The abortion ad campaign will focus on confusing the public and causing fear with misinformation. So, let’s make clear what is true in advance:

  1. Induced abortion to save a woman’s life is legal in every state. Abortion advocates use the word “health,” which means … anything, including social and financial. 
  2. Colorado public funding (Medicaid) does pay for abortion when pregnancy results from rape or incest, and to save the mother’s life. 
  3. Health care for miscarriages (the baby died of natural causes) and ectopic pregnancy (the baby implanted outside the uterus, a life-threatening condition) is legal in every state. This is not abortion care, and does not require legal abortion. Refusing to offer women care for these conditions constitutes malpractice, and is not the result of abortion restriction.
  4. Refusal to offer delivery to women with a life-threatening pregnancy complication, such as infection with previable rupture of the membranes, constitutes malpractice.
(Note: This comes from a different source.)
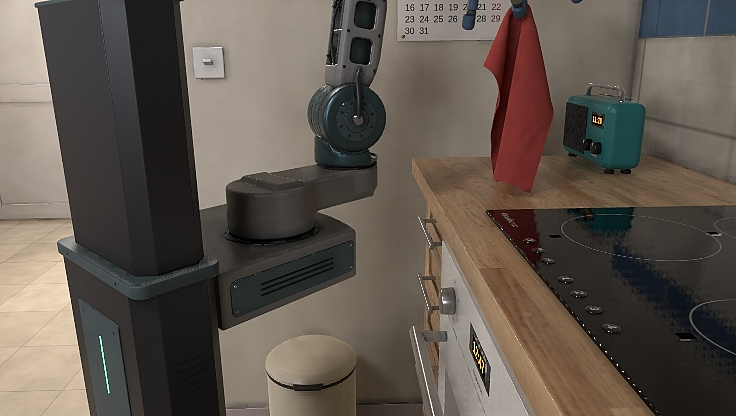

It is not the result of abortion restriction. No state requires a woman to be at death’s door to receive life-saving health care.
  5. The abortion industry promotes misinformation that late abortions (after viability) are primarily done to save a woman’s life, or life-limiting fetal diagnosis. However, data reveals that women choose late abortion for the same reasons as earlier: primarily social and financial. Dr. Warren Hern, a third trimester abortionist in Boulder, reported that 70% of abortions he performs are on healthy moms and healthy babies, including some for sex selection. Colorado reported 468 late abortions last year — 1 of every 33 abortions.  
  6. Life-threatening complications after fetal viability are most expediently and safely managed with delivery in a hospital labor and delivery, where continuous intensive monitoring and emergency intervention are immediately available. This does not require the intentional death of the viable baby. Late abortion involves intermittent care, typically over three or more days, without availability of immediate emergency interventions.    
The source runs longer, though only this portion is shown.